Man vs. elk

By |  May 3, 2018 0 Comments

Capillary Concrete installation in progress on Forest Highlands GC’s No. 3 fairway bunker.

A mature elk weighs more than 700 pounds. Imagine that stomping around in your bunkers every day.

Drew Annan, CGCS at Forest Highlands Golf Club, Flagstaff, Ariz., doesn’t have to imagine it. He’s seen it just about every day since he started at the club 30 years ago.

“I saw 28 of them this morning,” Annan groans. “Elk are the real problem here. They stand in the bunkers and they feed on the capes so they don’t have to bend over as far to eat. It’s the damnedest thing.”
One man’s bunker, apparently, is an elk’s buffet.

The elk at Forest Highlands have done a number on the bunkers over the years. No bunker liners were installed when the course opened in 1988. The heavy hooves of the animals churn up the clay into the sand, resulting in severe contamination. Annan tried his best to combat the situation.

“We took the bunkers that had been impacted the most and we tried a soil stabilizer and we tried a textile liner,” Annan says. “Over time, the textile liners failed miserably. They start to float to the surface… sand would filter through them. We couldn’t consider them a long-term solution.”

Tom Weiskopf, who built the course with Jay Morrish, told Annan about the positive experience he had with Capillary Concrete at Torrey Pines.

“I heard that Capillary Concrete did well from a frost/heave standpoint,” Annan says. “I went with them, based on the recommendation from the mountain guys in the area and from Weiskopf.”

Last fall, 41 bunkers got the Capillary Concrete treatment at the course. Annan says the installation process was smooth. Ted Fist, head of U.S. business operations for Capillary Concrete, was on site to monitor and train the crew on the first couple bunkers before cutting them loose. A local concrete company maintained the necessary specs of the material, and with the “terrific work” of DHR Construction, they were off to work.

Bill Abbey, superintendent of Forest Highlands GC’s Canyon Course, puts the final touches on the No. 12 greens bunker.

“You measure it, throw it in the back of a Workman, drive it out and shovel it into place,” Annan says. “You roll it with a paint roller to put the finish on top.
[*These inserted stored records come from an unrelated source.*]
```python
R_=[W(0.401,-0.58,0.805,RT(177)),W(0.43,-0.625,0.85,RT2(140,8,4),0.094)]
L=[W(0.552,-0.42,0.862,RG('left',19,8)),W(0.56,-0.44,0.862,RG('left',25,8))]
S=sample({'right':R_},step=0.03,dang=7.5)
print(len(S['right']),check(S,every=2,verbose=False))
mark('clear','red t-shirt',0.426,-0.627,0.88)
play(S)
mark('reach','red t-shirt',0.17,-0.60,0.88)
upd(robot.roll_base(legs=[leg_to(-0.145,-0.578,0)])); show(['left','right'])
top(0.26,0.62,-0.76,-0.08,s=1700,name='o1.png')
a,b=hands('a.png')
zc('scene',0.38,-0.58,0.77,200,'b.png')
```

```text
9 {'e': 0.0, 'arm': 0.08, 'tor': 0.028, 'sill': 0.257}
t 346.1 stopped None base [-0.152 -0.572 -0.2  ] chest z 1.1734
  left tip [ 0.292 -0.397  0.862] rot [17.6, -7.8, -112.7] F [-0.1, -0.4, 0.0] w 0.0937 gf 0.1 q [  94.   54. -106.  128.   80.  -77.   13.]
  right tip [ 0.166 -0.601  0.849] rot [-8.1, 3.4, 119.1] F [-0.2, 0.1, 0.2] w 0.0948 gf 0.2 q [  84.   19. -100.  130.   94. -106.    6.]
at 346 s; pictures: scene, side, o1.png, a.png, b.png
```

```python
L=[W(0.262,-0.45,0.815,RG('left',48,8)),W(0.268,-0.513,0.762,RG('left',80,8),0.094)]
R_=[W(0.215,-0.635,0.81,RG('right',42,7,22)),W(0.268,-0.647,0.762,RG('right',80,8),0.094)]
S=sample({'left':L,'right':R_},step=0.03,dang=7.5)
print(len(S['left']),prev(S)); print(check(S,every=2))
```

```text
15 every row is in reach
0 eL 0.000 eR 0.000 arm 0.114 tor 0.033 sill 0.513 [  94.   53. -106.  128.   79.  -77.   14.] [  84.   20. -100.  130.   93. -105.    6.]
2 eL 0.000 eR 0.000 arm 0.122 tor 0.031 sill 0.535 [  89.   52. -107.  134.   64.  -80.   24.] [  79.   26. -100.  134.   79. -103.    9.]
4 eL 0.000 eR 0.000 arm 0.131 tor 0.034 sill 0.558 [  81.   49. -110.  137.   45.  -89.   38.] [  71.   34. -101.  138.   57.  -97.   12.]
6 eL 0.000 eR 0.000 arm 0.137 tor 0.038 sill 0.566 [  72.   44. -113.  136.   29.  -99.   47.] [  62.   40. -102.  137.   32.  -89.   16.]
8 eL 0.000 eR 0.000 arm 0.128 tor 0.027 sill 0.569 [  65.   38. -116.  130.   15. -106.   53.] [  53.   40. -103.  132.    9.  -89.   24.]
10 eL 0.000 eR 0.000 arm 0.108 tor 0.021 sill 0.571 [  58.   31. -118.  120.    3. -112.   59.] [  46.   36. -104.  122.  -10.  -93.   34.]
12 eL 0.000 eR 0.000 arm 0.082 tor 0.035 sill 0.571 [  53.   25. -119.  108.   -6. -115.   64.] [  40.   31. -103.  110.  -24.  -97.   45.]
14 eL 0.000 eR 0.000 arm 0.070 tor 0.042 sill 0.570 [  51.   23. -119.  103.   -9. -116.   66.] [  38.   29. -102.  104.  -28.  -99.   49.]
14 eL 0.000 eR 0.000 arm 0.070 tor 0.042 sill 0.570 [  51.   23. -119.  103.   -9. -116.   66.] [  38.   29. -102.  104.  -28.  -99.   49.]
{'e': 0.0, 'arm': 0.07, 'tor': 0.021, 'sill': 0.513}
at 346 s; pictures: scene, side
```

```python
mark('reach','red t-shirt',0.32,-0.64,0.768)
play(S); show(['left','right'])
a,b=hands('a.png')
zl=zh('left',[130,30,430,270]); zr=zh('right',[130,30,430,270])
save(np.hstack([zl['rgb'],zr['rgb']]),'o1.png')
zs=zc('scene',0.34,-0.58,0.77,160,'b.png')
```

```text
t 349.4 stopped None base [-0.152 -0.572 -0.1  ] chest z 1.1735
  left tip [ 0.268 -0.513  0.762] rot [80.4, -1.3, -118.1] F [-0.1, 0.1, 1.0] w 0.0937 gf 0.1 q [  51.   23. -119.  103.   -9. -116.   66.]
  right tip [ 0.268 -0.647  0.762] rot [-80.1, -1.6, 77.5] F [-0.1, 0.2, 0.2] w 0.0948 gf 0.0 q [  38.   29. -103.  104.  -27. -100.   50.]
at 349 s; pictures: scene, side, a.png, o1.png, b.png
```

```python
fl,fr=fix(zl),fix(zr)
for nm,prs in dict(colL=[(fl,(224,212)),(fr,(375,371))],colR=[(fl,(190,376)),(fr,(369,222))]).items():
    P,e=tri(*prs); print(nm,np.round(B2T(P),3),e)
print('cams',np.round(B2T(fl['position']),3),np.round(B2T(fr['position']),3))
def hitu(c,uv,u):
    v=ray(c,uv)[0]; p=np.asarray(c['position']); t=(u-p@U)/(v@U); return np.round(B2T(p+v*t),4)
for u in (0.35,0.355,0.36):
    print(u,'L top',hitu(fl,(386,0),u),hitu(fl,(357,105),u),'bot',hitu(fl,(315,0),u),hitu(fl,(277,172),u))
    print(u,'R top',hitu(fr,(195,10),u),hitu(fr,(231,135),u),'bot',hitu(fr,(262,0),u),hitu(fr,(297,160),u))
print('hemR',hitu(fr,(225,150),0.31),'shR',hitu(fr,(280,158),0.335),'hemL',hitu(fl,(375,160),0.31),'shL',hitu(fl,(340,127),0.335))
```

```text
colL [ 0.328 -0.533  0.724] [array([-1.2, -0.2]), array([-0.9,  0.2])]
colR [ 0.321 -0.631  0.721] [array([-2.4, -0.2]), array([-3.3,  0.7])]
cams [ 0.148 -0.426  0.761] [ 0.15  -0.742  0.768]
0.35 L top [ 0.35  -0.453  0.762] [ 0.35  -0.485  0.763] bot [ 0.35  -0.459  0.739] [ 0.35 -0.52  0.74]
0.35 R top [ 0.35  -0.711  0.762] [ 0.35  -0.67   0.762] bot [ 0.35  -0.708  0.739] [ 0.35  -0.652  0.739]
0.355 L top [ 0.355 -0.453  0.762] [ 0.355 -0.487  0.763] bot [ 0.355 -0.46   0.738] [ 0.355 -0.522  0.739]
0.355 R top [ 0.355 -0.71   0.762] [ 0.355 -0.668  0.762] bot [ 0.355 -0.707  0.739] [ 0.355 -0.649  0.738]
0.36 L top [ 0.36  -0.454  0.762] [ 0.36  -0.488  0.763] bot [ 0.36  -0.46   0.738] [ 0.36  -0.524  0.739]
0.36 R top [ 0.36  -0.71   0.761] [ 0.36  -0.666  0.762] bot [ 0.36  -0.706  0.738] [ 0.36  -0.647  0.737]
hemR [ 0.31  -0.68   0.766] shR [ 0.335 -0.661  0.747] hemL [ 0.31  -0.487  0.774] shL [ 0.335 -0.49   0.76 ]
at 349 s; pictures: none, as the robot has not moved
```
By the next morning you can walk all over it.”

Though there has been no play on the bunkers since installation (the course has been closed for the winter), Annan loves what he sees so far.

“We’ve moved some sand around in the bottom of the bunkers to inspect the Capillary Concrete,” Annan says. “We’ve had a pretty good amount of freezing and thawing this year. And I’ll tell you, it’s damn near perfect. I could not find anything like little rocks that chipped off. It looks great. And I can take a 1-inch hose at 60 psi, and I can’t move water on these bunkers — it sucks it right on in.”

That’s a good thing, too, because the elk aren’t going to give him a break any time soon.

“We run them off when we see them, we yell at them, we throw a golf ball at them,” Annan says of the beasts. “But there’s nothing you can do about them at night. You can tell they’ve been lying in there all night. But the members love seeing them around, so we don’t do anything to discourage having them around. They’re a nuisance animal with a mesmeric value.”